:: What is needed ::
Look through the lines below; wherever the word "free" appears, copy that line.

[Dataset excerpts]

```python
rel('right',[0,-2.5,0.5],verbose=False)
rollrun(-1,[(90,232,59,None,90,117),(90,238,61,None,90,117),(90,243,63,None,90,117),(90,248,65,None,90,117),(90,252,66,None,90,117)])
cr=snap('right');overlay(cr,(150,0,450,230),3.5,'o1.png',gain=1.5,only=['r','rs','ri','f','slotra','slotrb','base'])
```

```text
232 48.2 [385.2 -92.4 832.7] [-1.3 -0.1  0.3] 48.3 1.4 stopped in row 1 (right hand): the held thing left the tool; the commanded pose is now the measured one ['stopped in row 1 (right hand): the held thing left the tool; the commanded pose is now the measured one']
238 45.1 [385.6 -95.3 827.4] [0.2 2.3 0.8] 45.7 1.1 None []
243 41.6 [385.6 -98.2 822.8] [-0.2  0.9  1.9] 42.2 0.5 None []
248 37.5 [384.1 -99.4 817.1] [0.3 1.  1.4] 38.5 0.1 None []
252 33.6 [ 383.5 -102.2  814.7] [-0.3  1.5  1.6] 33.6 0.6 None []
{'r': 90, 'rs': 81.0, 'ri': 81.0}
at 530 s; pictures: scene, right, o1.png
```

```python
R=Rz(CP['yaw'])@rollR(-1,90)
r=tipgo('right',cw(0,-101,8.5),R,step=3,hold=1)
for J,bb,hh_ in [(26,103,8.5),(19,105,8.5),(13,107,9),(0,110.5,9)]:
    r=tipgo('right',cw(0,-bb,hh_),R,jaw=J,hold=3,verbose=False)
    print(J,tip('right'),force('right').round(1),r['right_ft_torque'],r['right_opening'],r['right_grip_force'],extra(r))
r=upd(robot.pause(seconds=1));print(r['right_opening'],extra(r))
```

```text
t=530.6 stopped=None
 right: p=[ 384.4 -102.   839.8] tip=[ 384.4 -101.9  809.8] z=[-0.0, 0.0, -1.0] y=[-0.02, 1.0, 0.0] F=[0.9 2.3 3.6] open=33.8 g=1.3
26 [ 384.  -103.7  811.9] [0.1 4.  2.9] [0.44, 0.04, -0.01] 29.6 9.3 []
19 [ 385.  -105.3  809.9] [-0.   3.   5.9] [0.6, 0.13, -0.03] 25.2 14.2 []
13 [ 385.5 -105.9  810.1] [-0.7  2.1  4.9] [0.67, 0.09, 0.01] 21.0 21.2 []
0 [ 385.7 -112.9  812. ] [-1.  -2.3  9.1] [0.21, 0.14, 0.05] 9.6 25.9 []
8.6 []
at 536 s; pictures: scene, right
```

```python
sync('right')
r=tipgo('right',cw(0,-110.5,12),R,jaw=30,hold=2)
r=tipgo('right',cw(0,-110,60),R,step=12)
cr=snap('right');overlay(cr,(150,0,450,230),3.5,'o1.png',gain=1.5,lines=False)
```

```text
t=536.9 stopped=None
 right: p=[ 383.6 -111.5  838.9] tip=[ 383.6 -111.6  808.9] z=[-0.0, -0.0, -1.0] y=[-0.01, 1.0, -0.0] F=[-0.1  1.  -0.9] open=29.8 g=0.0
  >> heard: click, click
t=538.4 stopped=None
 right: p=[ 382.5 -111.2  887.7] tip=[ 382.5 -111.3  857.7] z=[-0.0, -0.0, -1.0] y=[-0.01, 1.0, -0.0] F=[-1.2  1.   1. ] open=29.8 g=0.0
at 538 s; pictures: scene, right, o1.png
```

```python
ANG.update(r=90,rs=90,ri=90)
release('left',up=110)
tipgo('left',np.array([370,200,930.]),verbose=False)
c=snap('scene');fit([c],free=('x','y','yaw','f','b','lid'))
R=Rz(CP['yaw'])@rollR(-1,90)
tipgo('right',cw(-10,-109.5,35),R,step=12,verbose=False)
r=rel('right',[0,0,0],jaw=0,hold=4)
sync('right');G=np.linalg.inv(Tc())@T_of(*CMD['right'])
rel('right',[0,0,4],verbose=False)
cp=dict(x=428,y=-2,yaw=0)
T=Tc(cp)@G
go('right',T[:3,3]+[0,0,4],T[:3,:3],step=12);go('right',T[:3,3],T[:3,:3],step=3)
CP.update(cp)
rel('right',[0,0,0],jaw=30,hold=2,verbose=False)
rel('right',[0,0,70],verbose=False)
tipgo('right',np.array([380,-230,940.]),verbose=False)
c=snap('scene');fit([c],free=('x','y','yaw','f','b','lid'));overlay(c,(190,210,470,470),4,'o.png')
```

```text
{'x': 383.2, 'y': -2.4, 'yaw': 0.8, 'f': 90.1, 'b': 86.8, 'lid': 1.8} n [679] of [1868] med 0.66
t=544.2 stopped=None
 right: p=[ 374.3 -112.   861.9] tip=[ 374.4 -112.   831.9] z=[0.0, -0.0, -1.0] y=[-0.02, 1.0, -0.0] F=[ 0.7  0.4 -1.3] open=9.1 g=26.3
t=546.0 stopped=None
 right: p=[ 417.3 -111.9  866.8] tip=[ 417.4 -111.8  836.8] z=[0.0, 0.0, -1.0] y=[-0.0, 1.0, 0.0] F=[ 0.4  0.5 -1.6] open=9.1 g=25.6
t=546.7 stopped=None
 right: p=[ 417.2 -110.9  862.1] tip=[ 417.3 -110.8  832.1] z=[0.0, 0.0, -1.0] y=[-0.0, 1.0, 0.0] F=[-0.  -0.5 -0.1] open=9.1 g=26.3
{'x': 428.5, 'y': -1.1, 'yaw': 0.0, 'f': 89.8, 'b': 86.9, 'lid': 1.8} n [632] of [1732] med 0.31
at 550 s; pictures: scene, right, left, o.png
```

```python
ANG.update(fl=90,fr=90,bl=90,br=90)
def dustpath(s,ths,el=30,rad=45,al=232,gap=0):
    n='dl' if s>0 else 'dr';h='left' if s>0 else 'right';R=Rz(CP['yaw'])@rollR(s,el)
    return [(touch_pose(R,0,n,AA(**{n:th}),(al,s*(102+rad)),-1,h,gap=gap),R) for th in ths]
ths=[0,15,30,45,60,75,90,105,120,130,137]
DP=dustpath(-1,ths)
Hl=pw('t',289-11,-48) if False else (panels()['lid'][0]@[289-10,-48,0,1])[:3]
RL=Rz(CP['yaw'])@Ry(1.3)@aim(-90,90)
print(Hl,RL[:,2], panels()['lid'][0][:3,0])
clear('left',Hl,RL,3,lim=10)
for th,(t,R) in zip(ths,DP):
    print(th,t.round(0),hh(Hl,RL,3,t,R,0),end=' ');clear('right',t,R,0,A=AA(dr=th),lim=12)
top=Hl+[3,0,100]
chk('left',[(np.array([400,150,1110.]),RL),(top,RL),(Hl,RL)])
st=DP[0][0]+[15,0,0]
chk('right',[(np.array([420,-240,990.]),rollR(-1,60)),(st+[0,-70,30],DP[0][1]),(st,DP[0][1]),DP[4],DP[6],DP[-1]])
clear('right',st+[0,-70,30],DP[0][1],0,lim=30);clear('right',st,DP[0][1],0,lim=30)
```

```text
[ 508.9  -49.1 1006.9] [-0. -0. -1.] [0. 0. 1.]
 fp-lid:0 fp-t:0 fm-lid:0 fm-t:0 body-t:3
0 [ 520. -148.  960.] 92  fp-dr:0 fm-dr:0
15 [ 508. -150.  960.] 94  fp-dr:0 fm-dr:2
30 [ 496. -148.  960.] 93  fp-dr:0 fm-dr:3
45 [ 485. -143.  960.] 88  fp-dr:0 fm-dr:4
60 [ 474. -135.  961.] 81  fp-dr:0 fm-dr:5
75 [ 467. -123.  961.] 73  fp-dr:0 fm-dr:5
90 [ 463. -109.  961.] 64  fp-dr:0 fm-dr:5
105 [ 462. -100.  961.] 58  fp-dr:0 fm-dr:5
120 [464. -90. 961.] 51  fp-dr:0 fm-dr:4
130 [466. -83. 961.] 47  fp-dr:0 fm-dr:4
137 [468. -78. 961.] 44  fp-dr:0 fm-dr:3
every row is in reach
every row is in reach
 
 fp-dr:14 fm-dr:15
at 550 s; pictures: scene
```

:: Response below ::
c=snap('scene');fit([c],free=('x','y','yaw','f','b','lid'))
c=snap('scene');fit([c],free=('x','y','yaw','f','b','lid'));overlay(c,(190,210,470,470),4,'o.png')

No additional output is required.